Description
1 Experiments with Machine Learning
1.1 scikit-learn
For this assignment, you will use the scikit-learn machine learning framework to experiment with different machine learning algorithms and different data sets. The focus of this assignment lies more on the experimentations
and analysis than on the implementation.
scikit-learn is an open-source machine learning library for Python (see http://scikit-learn.org/stable/),
which provides an interface to program with a variety of different algorithms and built-in datasets. There are
plenty of online documentation and examples of code online.
1.2 Data Sets
You must use the 2 datasets provided on Moodle (see the zip file DataSet-Release1). Both datasets are about
the classification of black & white images of size 32 × 32 that represent a character. For example, the image
represents the character ‘A’.
Dataset 1 contains images of the 26 uppercase letters [A – Z].
Dataset 2 contains images of 10 Greek letters.
Each character in the datasets is represented by an index, as indicated in the table below:
Dataset 1 Dataset 2
index char. index char. index char. index char.
0 A 10 K 20 U 0 π (pi)
1 B 11 L 21 V 1 α (alpha)
2 C 12 M 22 W 2 β (beta)
3 D 13 N 23 X 3 σ (sigma)
4 E 14 O 24 Y 4 γ (gamma)
5 F 15 P 25 Z 5 δ (delta)
6 G 16 Q 6 λ (lambda)
7 H 17 R 7 ω (omega)
8 I 18 S 8 µ (mu)
9 J 19 T 9 ξ (xi)
Each dataset is in .csv format, where each row is a data instance. Each instance is composed of 1024 binary
features followed by its class (the index). Each dataset contains 3 splits:
• training: to be used for training your models.
• validation: to be used for validating/experimenting with your models.
• test: to be used to report your final output.
1 COMP 472
2 Your Task
For each dataset, write the necessary code to:
1. Plot the distribution of the number of the instances in each class.
2. Run 6 different ML models:
(a) GNB: a Gaussian Naive Bayes Classifier, with default parameter values.

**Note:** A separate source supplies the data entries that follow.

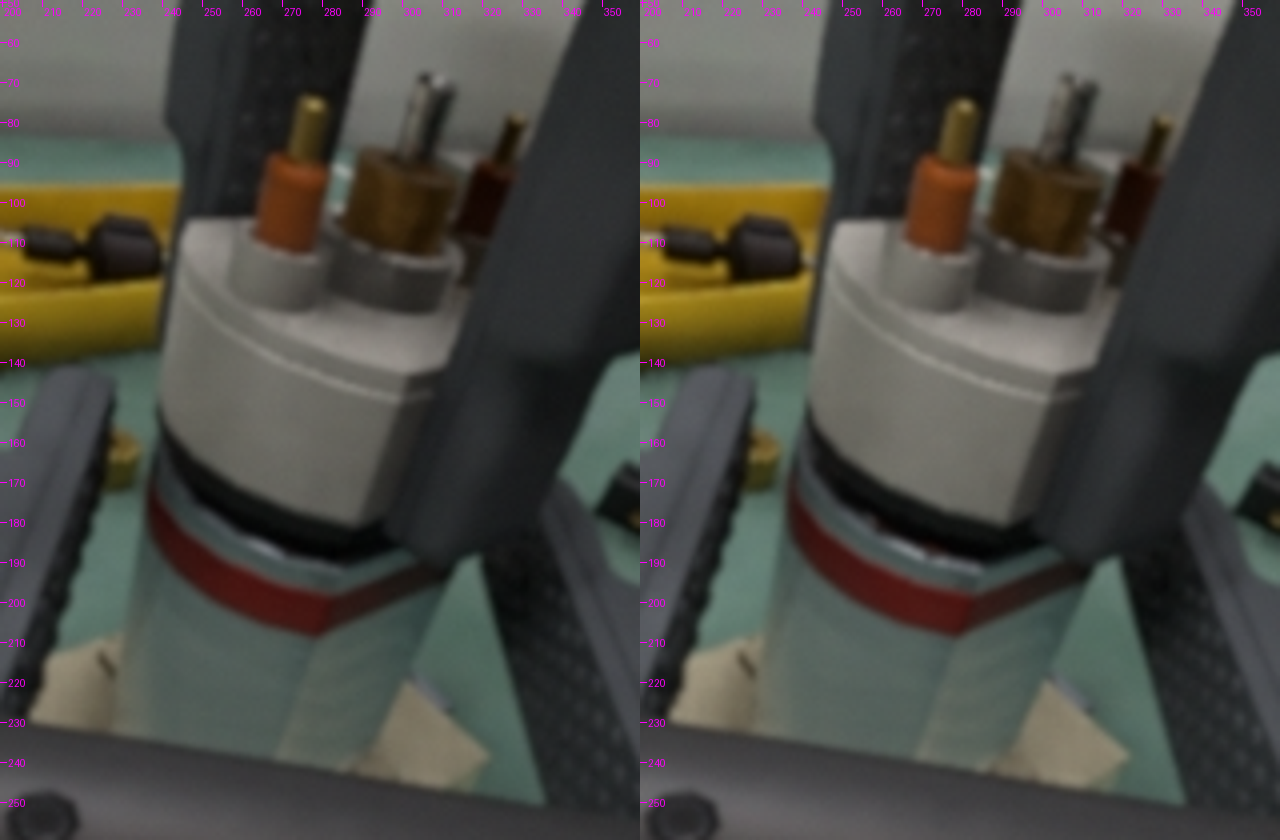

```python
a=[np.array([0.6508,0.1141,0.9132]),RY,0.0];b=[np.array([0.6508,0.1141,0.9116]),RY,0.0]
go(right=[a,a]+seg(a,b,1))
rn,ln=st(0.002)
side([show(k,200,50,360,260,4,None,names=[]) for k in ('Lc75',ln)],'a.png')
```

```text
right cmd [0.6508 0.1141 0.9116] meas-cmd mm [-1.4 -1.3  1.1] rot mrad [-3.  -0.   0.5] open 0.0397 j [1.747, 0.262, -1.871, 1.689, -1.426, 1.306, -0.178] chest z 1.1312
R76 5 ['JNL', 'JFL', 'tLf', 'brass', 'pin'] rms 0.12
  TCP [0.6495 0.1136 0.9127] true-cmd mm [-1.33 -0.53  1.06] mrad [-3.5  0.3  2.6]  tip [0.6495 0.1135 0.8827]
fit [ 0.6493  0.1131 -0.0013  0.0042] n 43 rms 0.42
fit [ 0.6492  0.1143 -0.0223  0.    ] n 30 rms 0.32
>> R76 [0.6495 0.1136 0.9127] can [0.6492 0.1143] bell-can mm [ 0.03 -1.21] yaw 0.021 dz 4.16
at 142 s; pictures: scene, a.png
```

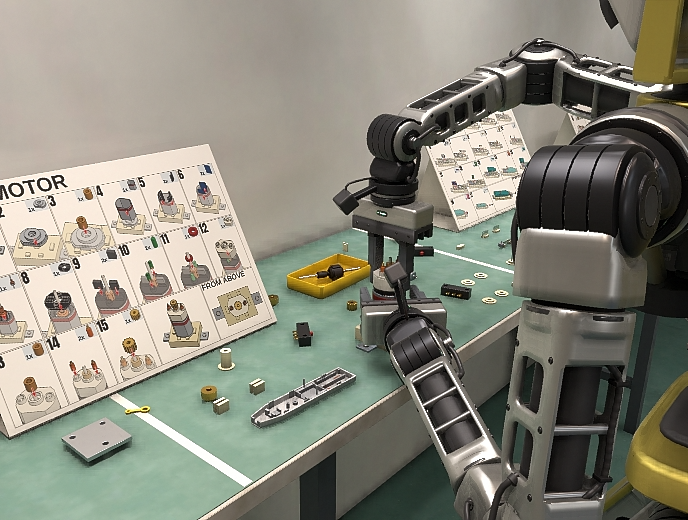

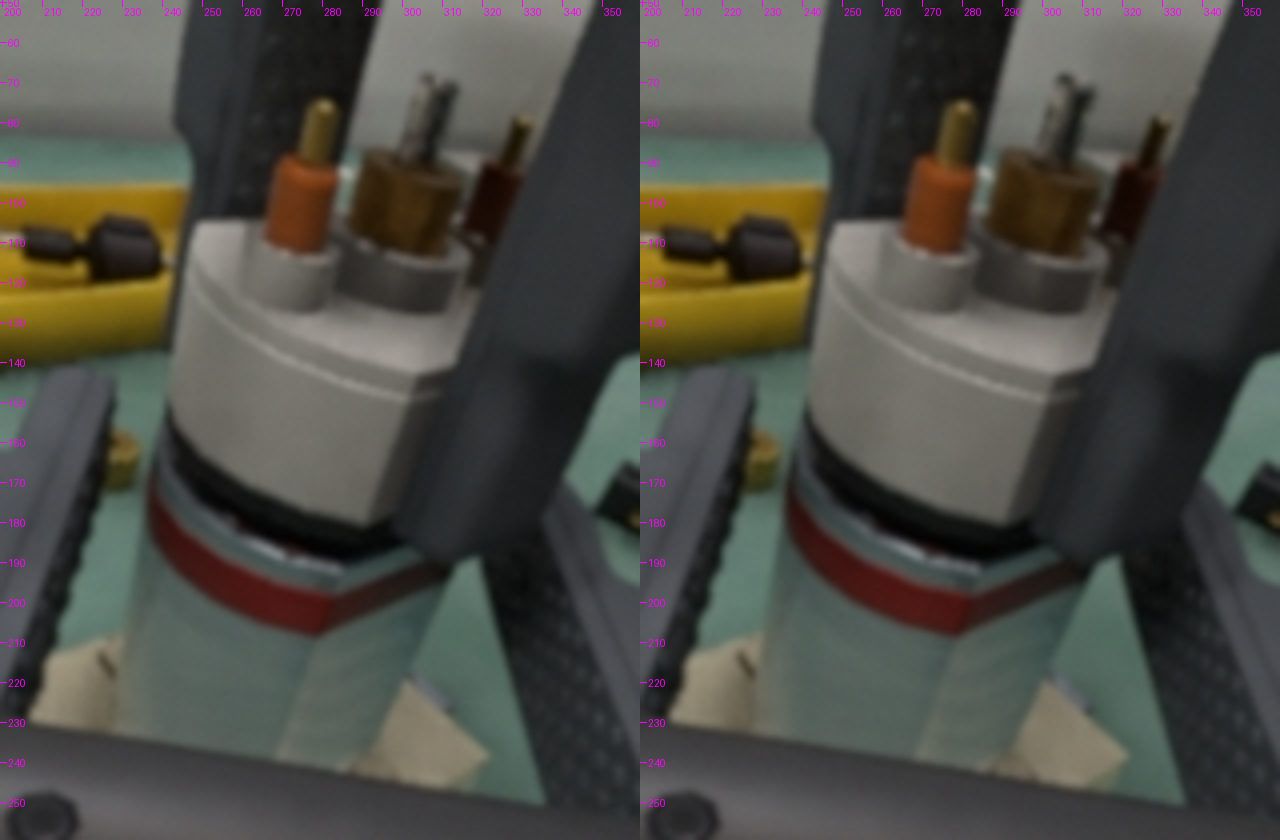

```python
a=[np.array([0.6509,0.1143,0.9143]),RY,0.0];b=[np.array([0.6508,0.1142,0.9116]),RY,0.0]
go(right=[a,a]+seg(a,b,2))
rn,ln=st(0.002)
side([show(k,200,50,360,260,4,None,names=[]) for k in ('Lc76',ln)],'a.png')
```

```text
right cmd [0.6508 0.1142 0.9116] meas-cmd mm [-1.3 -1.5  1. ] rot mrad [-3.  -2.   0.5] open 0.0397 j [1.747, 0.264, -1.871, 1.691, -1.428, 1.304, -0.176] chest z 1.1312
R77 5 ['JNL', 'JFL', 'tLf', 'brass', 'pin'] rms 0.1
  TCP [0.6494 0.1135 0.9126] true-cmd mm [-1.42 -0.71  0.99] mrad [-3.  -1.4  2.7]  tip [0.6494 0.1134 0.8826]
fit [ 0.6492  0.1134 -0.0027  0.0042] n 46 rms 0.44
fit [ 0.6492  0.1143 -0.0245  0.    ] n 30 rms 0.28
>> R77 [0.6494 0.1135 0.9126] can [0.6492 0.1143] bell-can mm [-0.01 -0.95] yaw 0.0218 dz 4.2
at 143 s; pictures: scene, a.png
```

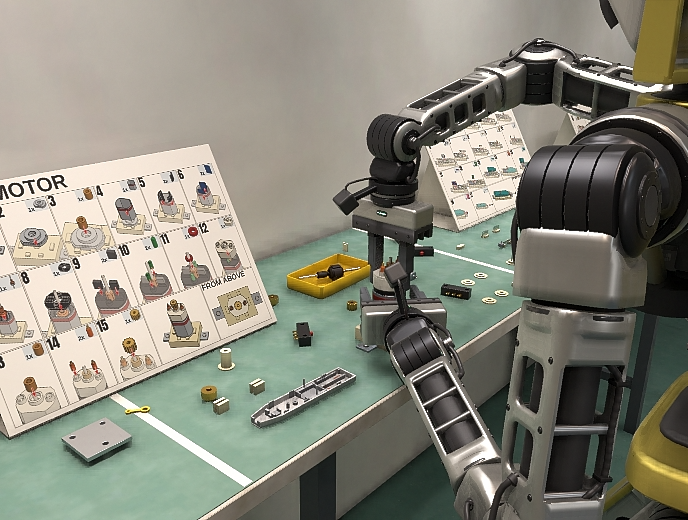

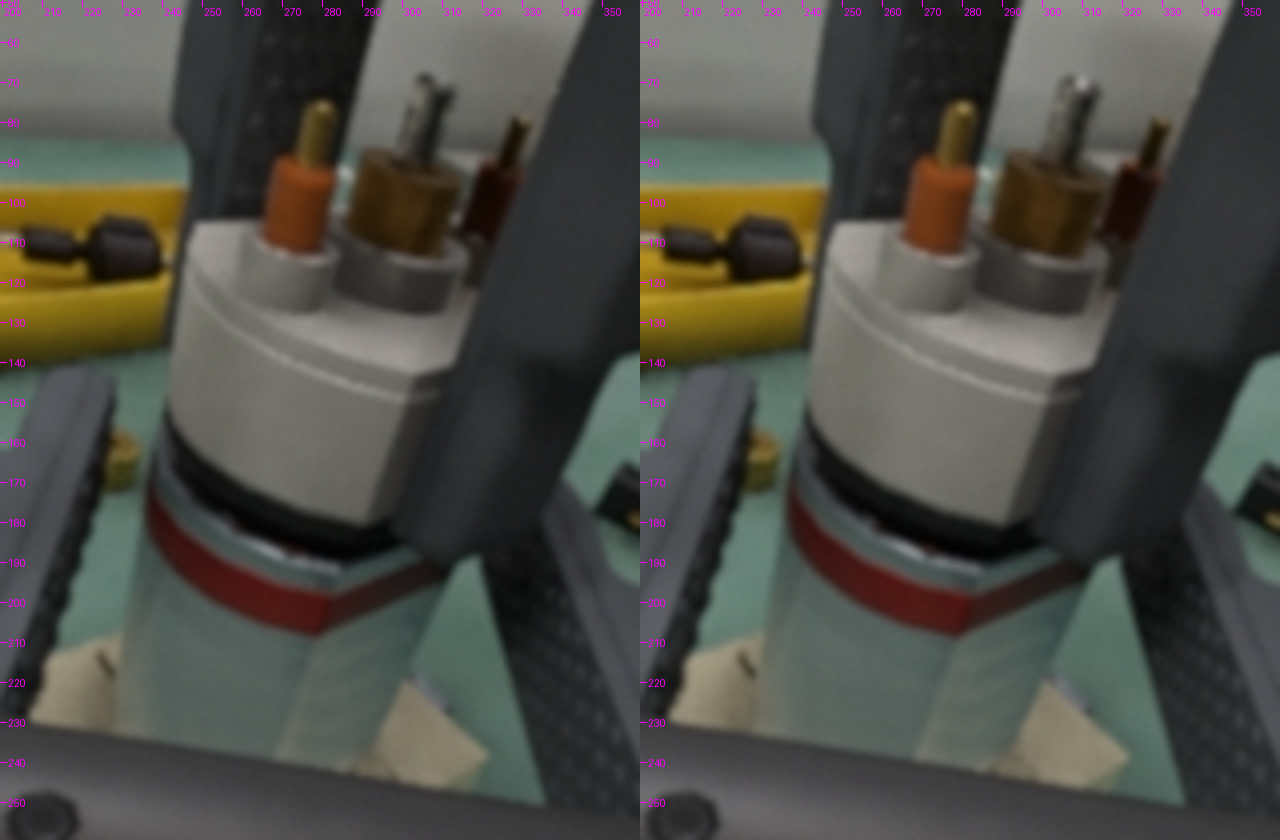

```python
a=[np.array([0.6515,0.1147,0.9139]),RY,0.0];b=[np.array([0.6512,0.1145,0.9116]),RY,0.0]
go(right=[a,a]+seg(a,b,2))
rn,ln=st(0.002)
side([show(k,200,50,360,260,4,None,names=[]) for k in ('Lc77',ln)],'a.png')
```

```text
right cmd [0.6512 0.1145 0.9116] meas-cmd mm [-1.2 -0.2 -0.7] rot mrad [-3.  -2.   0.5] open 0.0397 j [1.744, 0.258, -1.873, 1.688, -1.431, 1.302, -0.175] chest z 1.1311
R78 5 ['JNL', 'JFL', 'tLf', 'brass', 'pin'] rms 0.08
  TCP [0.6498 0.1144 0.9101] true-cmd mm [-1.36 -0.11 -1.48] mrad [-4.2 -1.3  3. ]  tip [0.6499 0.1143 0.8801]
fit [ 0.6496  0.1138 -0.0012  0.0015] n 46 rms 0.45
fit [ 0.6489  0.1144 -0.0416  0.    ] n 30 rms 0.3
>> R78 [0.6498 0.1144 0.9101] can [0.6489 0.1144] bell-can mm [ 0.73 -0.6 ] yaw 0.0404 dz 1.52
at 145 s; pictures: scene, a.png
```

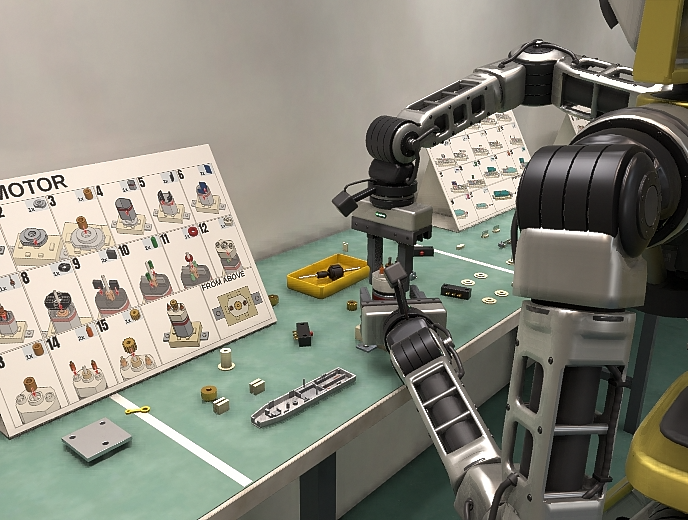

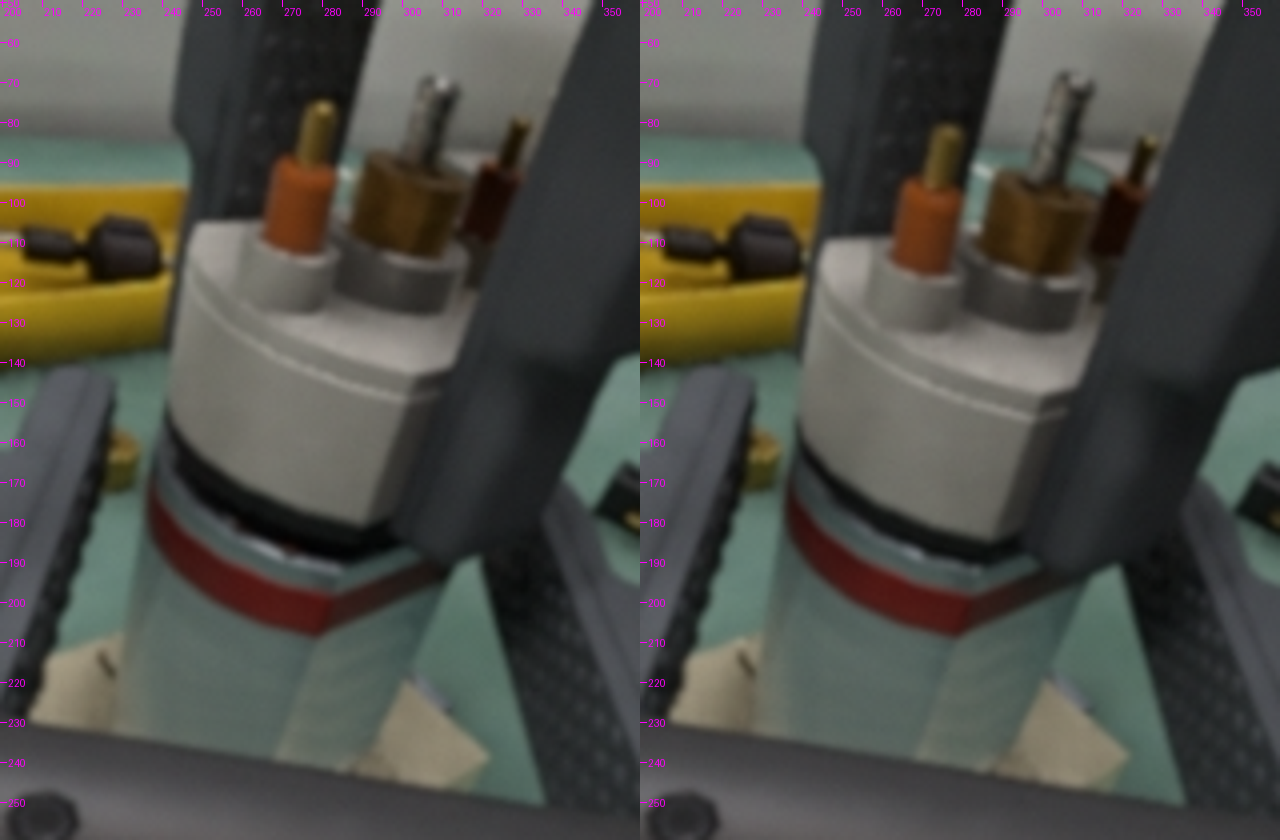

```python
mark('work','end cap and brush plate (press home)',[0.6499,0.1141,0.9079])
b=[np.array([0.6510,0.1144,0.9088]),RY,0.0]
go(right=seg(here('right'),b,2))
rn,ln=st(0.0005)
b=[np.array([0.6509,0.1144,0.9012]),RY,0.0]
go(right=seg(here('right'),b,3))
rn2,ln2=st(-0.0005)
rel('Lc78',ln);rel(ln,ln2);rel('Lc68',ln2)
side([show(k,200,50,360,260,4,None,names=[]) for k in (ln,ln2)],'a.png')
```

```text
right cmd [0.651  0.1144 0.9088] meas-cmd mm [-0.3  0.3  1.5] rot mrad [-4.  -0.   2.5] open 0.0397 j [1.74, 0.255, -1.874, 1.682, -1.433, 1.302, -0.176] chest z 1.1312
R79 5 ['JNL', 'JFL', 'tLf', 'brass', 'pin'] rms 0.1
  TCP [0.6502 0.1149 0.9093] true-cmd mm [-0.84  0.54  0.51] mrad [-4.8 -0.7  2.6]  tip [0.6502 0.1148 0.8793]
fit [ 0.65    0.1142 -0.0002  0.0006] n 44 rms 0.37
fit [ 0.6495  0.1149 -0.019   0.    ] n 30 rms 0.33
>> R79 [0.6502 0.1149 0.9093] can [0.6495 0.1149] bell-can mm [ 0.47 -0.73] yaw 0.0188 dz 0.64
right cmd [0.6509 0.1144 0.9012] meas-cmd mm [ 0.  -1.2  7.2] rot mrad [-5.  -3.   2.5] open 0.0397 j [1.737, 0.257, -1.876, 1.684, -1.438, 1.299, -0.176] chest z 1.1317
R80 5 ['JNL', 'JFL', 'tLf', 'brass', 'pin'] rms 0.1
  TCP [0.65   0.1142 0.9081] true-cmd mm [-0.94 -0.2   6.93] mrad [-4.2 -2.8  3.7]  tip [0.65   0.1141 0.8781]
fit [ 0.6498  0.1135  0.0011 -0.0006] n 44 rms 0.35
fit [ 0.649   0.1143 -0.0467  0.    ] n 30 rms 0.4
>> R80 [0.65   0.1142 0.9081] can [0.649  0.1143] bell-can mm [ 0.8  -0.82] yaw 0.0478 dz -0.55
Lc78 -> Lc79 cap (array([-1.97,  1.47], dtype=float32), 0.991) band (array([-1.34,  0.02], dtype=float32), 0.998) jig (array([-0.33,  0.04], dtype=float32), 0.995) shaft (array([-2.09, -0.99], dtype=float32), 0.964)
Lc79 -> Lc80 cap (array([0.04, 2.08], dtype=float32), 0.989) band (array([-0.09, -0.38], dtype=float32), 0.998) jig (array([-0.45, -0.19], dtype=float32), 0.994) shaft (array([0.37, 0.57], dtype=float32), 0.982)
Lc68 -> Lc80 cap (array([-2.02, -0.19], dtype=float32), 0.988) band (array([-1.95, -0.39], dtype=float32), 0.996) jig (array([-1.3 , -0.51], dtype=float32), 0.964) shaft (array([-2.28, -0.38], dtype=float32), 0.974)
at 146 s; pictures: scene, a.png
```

(b) Base-DT: a baseline Decision Tree using entropy as decision criterion and using default values values
for the rest of the parameters.
(c) Best-DT: a better performing Decision Tree found by performing grid search to find the best combination of hyper-parameters. For this, you need to experiment with the following parameter values:
• splitting criterion: gini and entropy
• maximum depth of the tree: 10 and no maximum
• minimum number of samples to split an internal node: experiment with values of your choice
• minimum impurity decrease: experiment with values of your choice
• class weight: None and balanced
(d) PER: a Perceptron, with default parameter values..
(e) Base-MLP: a baseline Multi-Layered Perceptron with 1 hidden layer of100 neurons, sigmoid/logistic
as activation function, stochastic gradient descent, and default values for the rest of the parameters.
(f) Best-MLP: a better performing Multi-Layered Perceptron found by performing grid search to find the
best combination of hyper-parameters. For this, you need to experiment with the following parameter
values:
• activation function: sigmoid, tanh, relu and identity
• 2 network architectures of your choice: for eg 2 hidden layers with 30+50 nodes, 3 hidden layers
with 10+10
• solver: Adam and stochastic gradient descent
3. For each model and each dataset, write the necessary code to generate a csv (comma separated values)
output file that contains the output classification and the performance of each model for each dataset. This
output file should be named [model name]-[dataset].csv. Therefore you should generate 12 files:
GNB-DS1 Base-DT-DS1 Best-DT-DS1 PER-DS1 Base-MLP-DS1 Best-MLP-DS1
GNB-DS1 Base-DT-DS2 Best-DT-DS1 PER-DS1 Base-MLP-DS2 Best-MLP-DS2
These files should contain:
(a) the row number of the instance, followed by a comma, followed by the index of the predicted class of
that instance, as in:
1,24 // if your model’s predicted class for instance 1 is 24 (Y)
2,25 // if your model’s predicted class for instance 2 is 25 (Z)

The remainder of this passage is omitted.